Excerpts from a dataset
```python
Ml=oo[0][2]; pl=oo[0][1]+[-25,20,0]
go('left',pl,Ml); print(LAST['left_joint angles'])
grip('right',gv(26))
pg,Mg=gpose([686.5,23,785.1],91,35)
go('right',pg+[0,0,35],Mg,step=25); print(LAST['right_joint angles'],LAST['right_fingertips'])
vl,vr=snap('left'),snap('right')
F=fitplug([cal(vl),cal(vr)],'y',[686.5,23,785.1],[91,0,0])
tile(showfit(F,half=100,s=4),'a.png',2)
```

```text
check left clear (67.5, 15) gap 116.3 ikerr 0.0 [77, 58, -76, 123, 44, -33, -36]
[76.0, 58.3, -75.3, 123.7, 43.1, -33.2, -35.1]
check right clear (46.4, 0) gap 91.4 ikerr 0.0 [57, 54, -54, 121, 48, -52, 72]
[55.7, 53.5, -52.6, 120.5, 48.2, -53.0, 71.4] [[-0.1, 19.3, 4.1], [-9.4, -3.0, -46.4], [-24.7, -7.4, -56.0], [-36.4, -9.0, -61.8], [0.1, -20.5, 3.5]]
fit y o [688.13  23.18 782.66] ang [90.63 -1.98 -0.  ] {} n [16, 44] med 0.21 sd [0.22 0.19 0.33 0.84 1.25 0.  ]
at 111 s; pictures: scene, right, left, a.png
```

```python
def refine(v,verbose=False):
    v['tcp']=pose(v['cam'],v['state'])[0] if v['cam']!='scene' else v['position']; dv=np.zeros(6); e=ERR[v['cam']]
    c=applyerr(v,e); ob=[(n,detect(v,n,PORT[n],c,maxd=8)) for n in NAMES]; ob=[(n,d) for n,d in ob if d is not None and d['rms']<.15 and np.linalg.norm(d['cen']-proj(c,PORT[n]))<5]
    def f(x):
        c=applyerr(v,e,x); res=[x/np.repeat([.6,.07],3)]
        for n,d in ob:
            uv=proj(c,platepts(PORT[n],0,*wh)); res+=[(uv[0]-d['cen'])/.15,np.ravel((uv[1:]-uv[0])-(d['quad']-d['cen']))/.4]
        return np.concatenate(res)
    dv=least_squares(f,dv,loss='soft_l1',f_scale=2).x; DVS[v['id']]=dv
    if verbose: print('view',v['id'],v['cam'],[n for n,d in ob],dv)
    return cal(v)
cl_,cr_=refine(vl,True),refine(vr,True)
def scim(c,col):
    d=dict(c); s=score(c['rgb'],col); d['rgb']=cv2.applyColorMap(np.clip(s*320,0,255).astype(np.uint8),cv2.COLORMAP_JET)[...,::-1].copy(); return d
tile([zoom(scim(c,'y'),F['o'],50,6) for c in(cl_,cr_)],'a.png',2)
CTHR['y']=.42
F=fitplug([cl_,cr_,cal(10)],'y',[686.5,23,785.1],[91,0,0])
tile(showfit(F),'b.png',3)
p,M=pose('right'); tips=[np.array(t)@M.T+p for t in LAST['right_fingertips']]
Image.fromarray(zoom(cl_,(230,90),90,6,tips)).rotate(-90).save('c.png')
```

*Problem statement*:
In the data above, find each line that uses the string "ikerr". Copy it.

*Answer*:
check left clear (67.5, 15) gap 116.3 ikerr 0.0 [77, 58, -76, 123, 44, -33, -36]
check right clear (46.4, 0) gap 91.4 ikerr 0.0 [57, 54, -54, 121, 48, -52, 72]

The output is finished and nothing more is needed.